So I wanted to quickly put something together that would do a better job than a timer clock., Something that had more variation, would make things look more natural.
Because I didn’t want to mess with too much wires I decided to make it kinda wireless. It helped that I had some 433 MHz Switches and a cheap transmitter module.
My basic idea was to Switch a main lamp in the living room, a lamp in the study and a lamp in the bedroom. The time for the system to switch on needed to be variable, depending on the light. The lamps should not switch on every day at the same moment and there needed to be a natural flow from the living room to the bedroom at sleeping time. An Arduino seemed like the perfect instrument and and as it was I happened to have a few Pro-mini's (that is to say... clones)
Ofcourse it is possible to do this with any arduino.
Anyway, as said, I quickly put something together on a small breadboard and put that to work, but then I wanted one for myself as well, a bit more permanent, and I added features to that.
So I will describe two versions
The very basic version just has a pro Mini, with a simple DS1307 RTC, an LDR, a 433 MHz Transmitter and 3 remote Switches for 3 lamps. The amount of lamps or other devices that on wants basically depends on the amount of Remote Switches you have.
The advanced version has a larger number of Remote Switches, it has sound detection, an internal relay, IRleds, a dog barking, a voice message, bluetooth, a buzzer, a fakeTV, and moving puppet.Update may 2016: this has now grown into a 23 RF switched channels + IR circuit, regulating many functions in and around my house
I will discuss the basic module first
Arduino pro mini/ (or a barebones Atmega328 with bootloader)
DS1307 RTC module (or DS3231 module (see text below))
433MHz transmitter module
17.4 cm stiff wire or or preferably a coil loaded antenna.
3 x 433 MHz Switches e.g.

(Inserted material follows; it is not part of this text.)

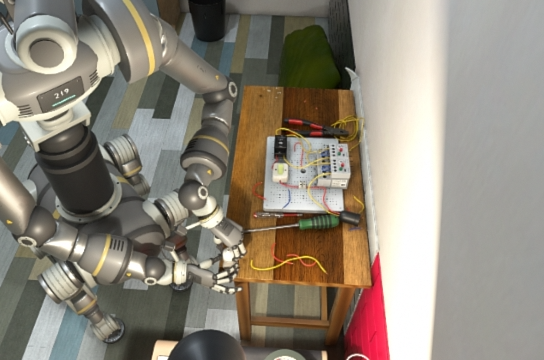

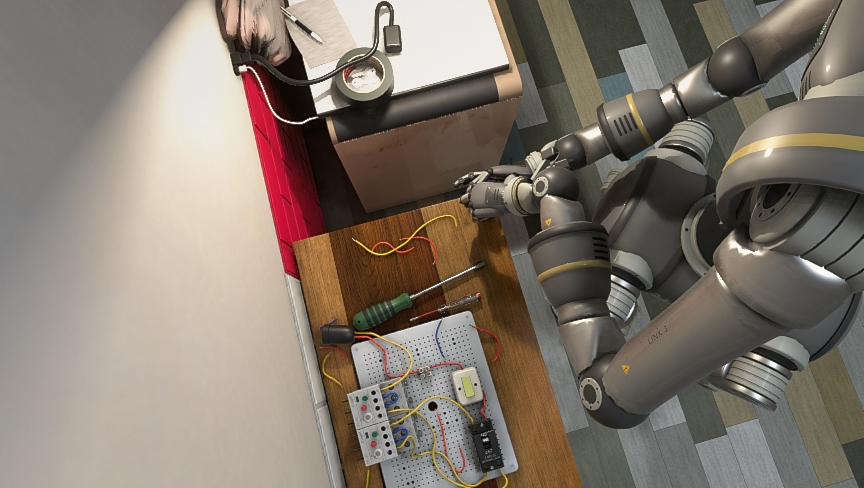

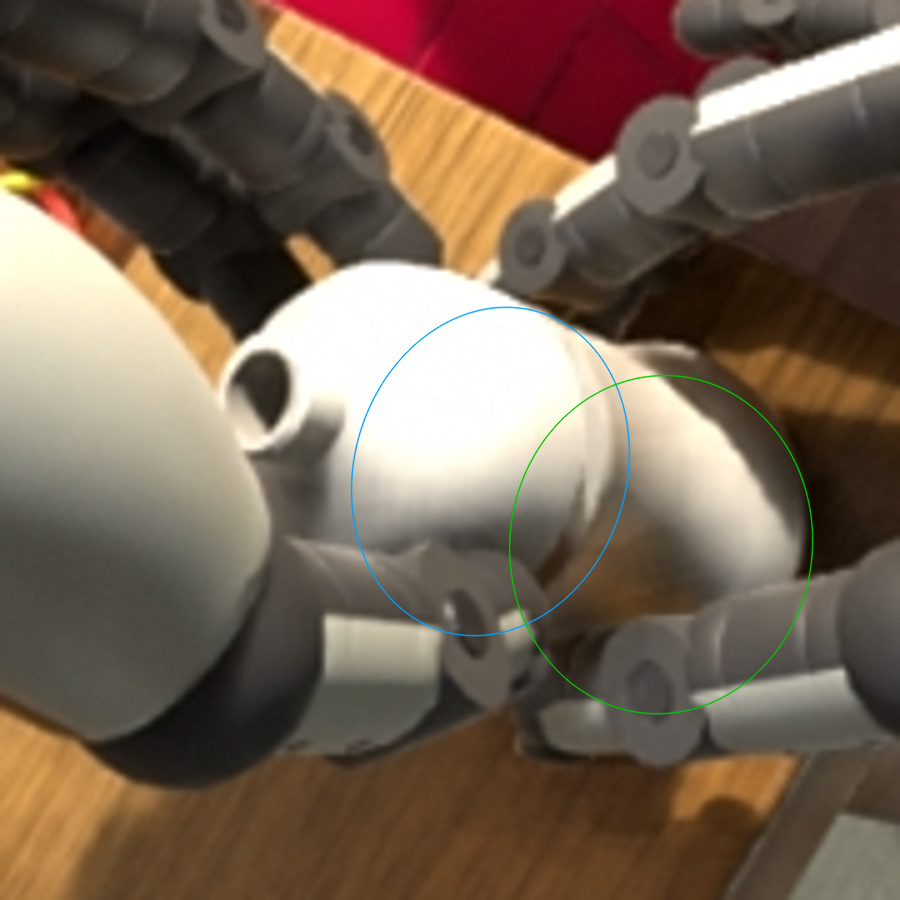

ELRO 440 or a SelectRemote or any other
A USB to FTDI module comes in handy to do the programming
Just a few Remarks:
In its basic form the RTC is a DS1307. I know there is the more accurate 3231, but that lacks the Non Volatile RAM that is needed to store various statuses.
It is possible to use a 3231 module if it is combined with en EEPROM, but that requires a slight adaptation of the code (I do this in the advanced version). I know the Arduino also has EEPROM where one could store statuses, but the writing to the Arduino EEPROM is not infinite. Therefore I try to avoid it, hence the DS1307. The DS3232 also has NVR
Step 1: Components: General Remarks on Cost & Self Built
Nowadays, many prefabricated modules are available fairly cheap. Building from discrete components, though fun, becomes more and more a challenge to do cheaply.
I still do, because I have components laying around, but to give an example: I paid I think 4 euro for the Atmega328 chip less than a year ago. That is only the unprogrammed chip. So to use it I have to get a crystal, an IC socket, a stabilizer, connection material, a switch... and then I have to all solder it together.
I have bought complete Arduino Uno's for 2.50 euro and a pro mini for 1.60 euro. Do the math.
On my perfboard there is a relay. I think that costed me 3 euros. Add to that 1 transistor, 1 diode, 1 resistor and it adds up. For 1.80 euro, I can get a double relay module, including signaling LEDs.
Now in other parts of the world that might be different, but certainly if you live in the west you may want to think in modules rather than components and order themat DealExtreme, Aliexpress or Banggood
Step 2: Building the Basic Version
The circuit is quite easy. It is an Arduino Pro Mini with 3 extra components:
A DS1307 RTC
A 433 MHz Transmitter
The RTC is an I2C module that is connected to SDA (A4) SCL (A5) and Vcc and ground.
The 433 MHz transmitter is just a cheap transmitter that costs about 1 euro together with the Receiver (that we are not using). It attaches to Digital Pin 7 and ofcourse to Vcc and Ground
The LDR is a 10k type (but that is not so critical). It attaches between A0 and Ground. The "normal" protocol seems to favor variable resistors such as an LDR to be between Vcc and an Analog input but I a not doing that because I want to use the internal pullup resistor as voltage divider. That saves a resistor. Therefore the LDR is between ground and A0.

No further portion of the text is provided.